Europace. 2015 Oct;17(10):1467-507. doi: 10.1093/europace/euv309. Epub 2015 Aug 31.
The current manuscript is an update of the original Practical Guide, published in June 2013[Heidbuchel H, Verhamme P, Alings M, Antz M, Hacke W, Oldgren J, et al. European Heart Rhythm Association Practical Guide on the use of new oral anticoagulants in patients with non-valvular atrial fibrillation. Europace 2013;15:625-51; Heidbuchel H, Verhamme P, Alings M, Antz M, Hacke W, Oldgren J, et al. EHRA practical guide on the use of new oral anticoagulants in patients with non-valvular atrial fibrillation: executive summary.
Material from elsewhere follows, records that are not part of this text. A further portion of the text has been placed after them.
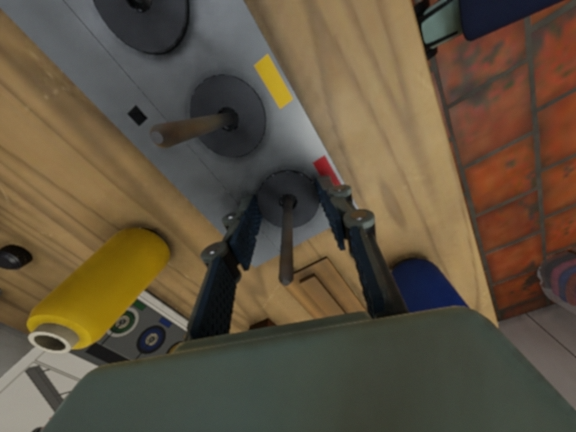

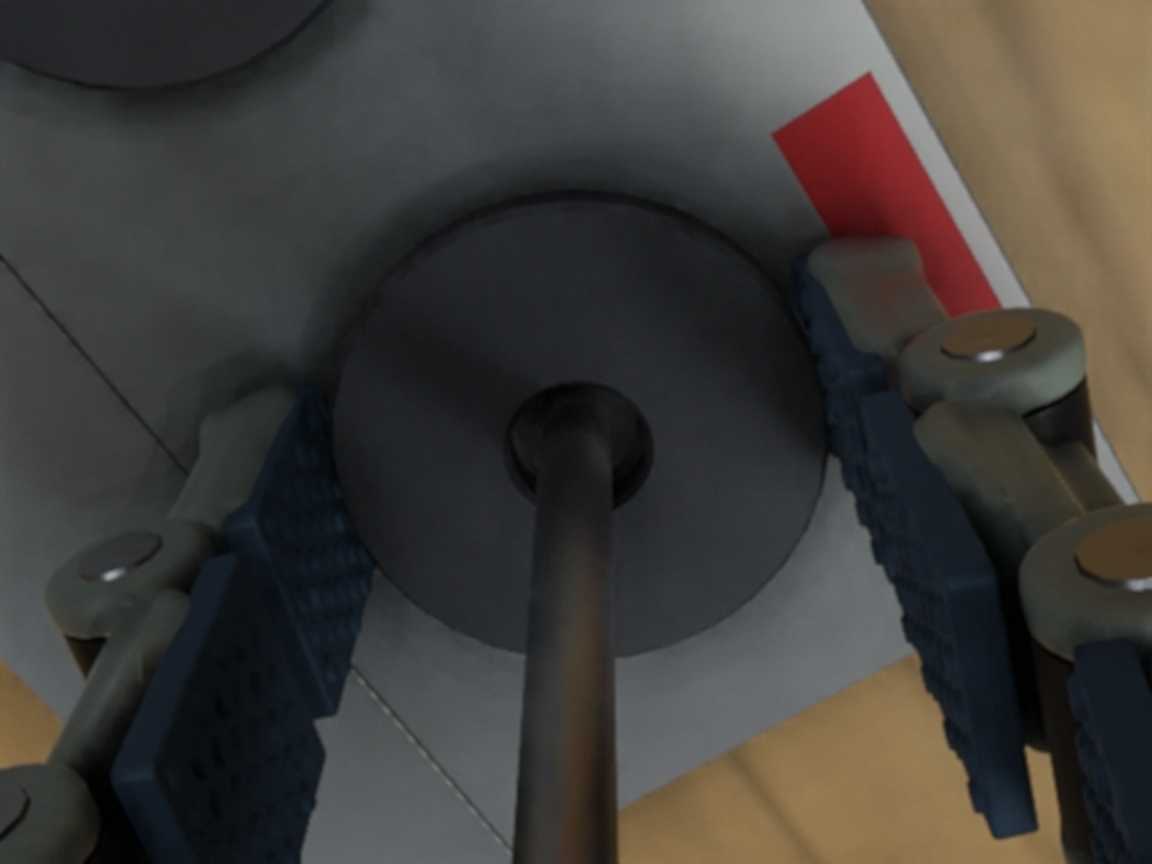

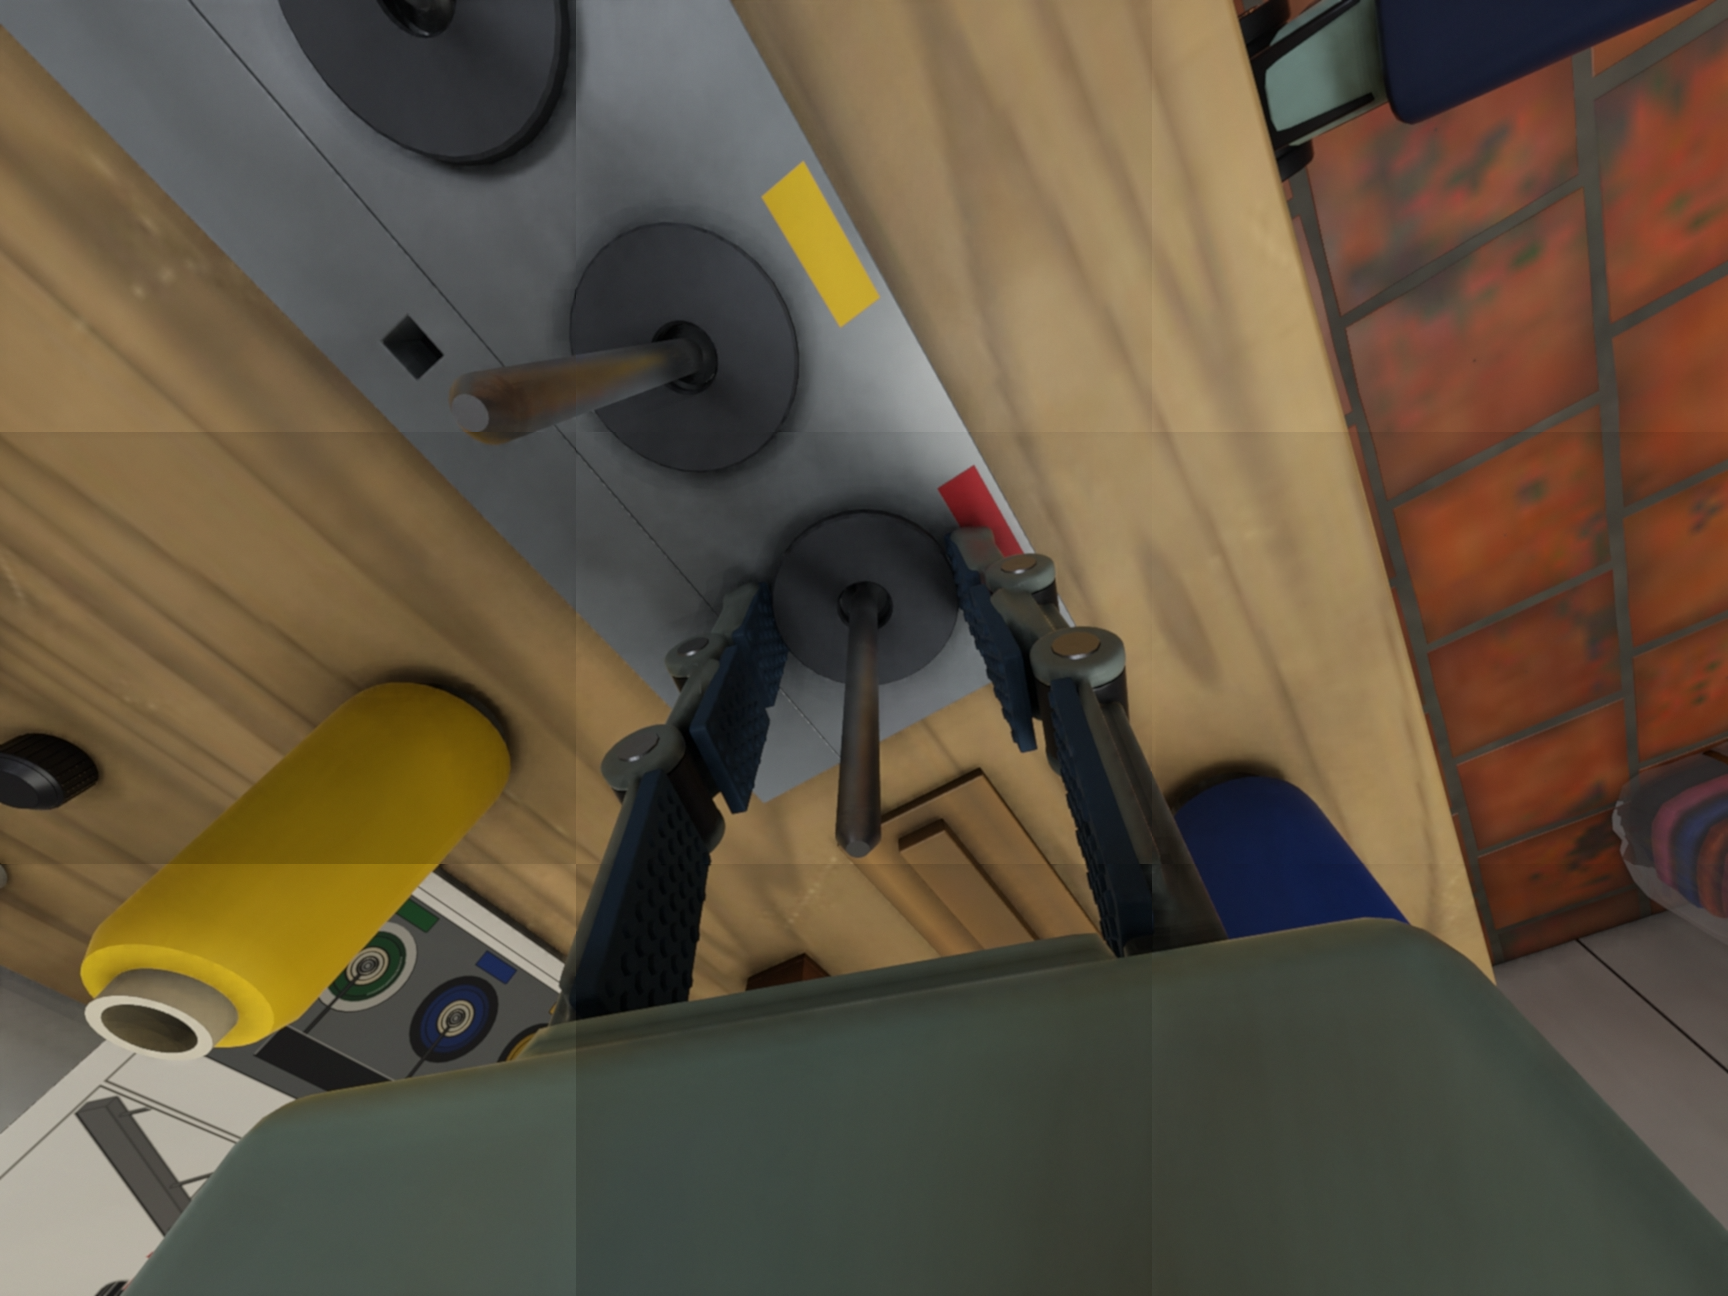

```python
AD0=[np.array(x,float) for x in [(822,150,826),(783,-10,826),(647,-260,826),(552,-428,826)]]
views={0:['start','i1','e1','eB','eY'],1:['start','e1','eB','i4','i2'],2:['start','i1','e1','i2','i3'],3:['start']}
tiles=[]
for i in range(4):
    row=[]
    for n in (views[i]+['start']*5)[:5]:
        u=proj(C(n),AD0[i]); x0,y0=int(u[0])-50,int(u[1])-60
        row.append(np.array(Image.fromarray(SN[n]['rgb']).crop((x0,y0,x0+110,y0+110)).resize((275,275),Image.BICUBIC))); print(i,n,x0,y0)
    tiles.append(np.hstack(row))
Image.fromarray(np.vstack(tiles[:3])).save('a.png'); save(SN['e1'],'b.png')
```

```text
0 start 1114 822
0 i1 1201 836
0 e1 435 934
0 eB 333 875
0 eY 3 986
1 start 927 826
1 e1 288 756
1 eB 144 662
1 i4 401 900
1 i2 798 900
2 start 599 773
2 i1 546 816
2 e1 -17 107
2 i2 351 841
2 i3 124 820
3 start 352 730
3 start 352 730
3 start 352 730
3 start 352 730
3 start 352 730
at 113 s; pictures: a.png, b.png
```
Eur Heart J 2013;34:2094-106]. Non-vitamin K antagonist oral anticoagulants (NOACs) are an alternative for vitamin K antagonists (VKAs) to prevent stroke in patients with non-valvular atrial fibrillation (AF). Both physicians and patients have to learn how to use these drugs effectively and safely in clinical practice. Many unresolved questions on how to optimally use these drugs in specific clinical situations remain. The European Heart Rhythm Association set out to coordinate a unified way of informing physicians on the use of the different NOACs. A writing group defined what needs to be considered as 'non-valvular AF' and listed 15 topics of concrete clinical scenarios for which practical answers were formulated, based on available evidence. The 15 topics are (i) practical start-up and follow-up scheme for patients on NOACs; (ii) how to measure the anticoagulant effect of NOACs; (iii) drug-drug interactions and pharmacokinetics of NOACs; (iv) switching between anticoagulant regimens; (v) ensuring adherence of NOAC intake; (vi) how to deal with dosing errors; (vii) patients with chronic kidney disease; (viii) what to do if there is a (suspected) overdose without bleeding, or a clotting test is indicating a risk of bleeding?; (xi) management of bleeding complications; (x) patients undergoing a planned surgical intervention or ablation; (xi) patients undergoing an urgent surgical intervention; (xii) patients with AF and coronary artery disease; (xiii) cardioversion in a NOAC-treated patient; (xiv) patients presenting with acute stroke while on NOACs; and (xv) NOACs vs. VKAs in AF patients with a malignancy. Additional information and downloads of the text and anticoagulation cards in >16 languages can be found on an European Heart Rhythm Association web site (www.NOACforAF.eu).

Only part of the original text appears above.